Except as described in Item 4 and this Item 5 and in the Stockholders Agreement, none of the Reporting Persons is entitled to any rights as a stockholder of the Company with respect to the Subject Shares. Neither the filing of this Schedule 13D nor any of its contents shall be deemed to constitute an admission by any of the Reporting Persons that it is the beneficial owner of any of the Subject Shares referred to herein for purposes of the Act, or for any other purpose, and such beneficial ownership is expressly disclaimed. As of the date hereof, the Subject Shares constitute 55,831,216 shares of Common Stock or approximately 49.1% of the issued and outstanding shares of Common Stock, based on 113,705,932 shares of Common Stock issued and outstanding as of October 3, 2011, as set forth in the Preliminary Proxy Statement.

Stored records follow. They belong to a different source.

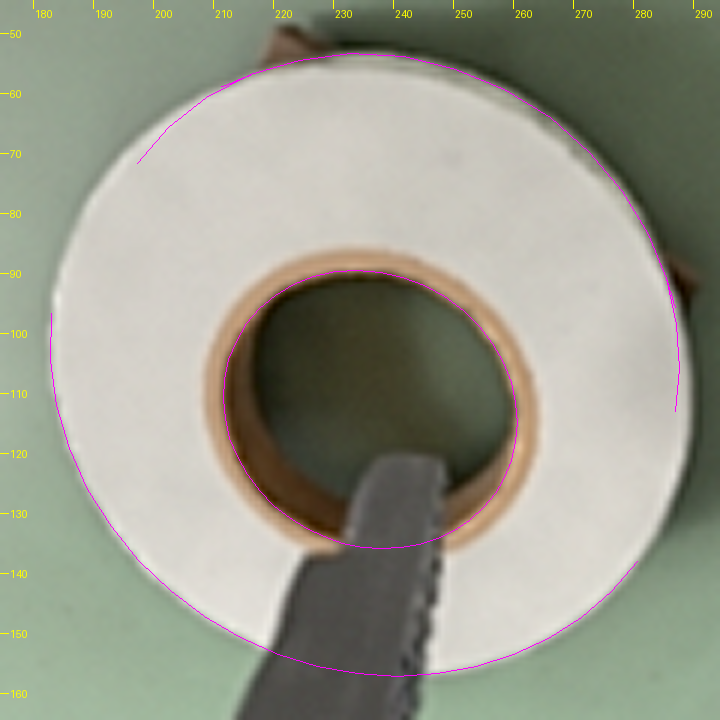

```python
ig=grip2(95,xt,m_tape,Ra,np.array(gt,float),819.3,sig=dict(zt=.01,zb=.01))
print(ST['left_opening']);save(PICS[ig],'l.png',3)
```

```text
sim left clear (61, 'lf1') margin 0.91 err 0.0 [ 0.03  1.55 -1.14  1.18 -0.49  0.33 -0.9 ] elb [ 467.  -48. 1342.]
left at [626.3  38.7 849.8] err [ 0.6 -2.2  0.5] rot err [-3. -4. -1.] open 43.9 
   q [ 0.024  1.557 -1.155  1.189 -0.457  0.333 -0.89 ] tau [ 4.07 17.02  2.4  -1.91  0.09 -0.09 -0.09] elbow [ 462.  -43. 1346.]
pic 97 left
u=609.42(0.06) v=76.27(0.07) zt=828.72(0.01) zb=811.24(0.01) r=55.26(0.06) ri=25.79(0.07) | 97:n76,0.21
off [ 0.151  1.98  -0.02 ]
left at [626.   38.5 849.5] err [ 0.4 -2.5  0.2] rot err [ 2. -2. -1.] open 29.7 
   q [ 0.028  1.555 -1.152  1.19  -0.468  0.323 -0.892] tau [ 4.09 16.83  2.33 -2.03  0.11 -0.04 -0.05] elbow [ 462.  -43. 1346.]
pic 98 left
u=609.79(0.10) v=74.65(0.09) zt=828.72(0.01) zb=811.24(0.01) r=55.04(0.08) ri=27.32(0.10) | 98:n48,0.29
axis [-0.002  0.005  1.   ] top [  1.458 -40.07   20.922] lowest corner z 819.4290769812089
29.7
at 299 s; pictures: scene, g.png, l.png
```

Pursuant to the Stockholders Agreement, the Supporting Stockholders agreed to, among other things, vote the Subject Shares in favor of the adoption of the Agreement and the approval of the Transaction and against any alternative transaction, and pursuant thereto have granted an irrevocable proxy (while the Stockholders Agreement remains in effect) to Vectronix to vote the Subject Shares as such. The Supporting Stockholders have also agreed not to solicit alternative transactions and not to transfer the Subject Shares or enter into any other voting arrangement or understanding with respect thereto while the Stockholders Agreement remains in effect. Notwithstanding the foregoing, if the Agreement is amended by the Company and Vectronix and such amendment is not approved by the Board of Directors of the Company, the Supporting Stockholders will not be required to vote in favor of the adoption of the Agreement or the approval of the Transaction.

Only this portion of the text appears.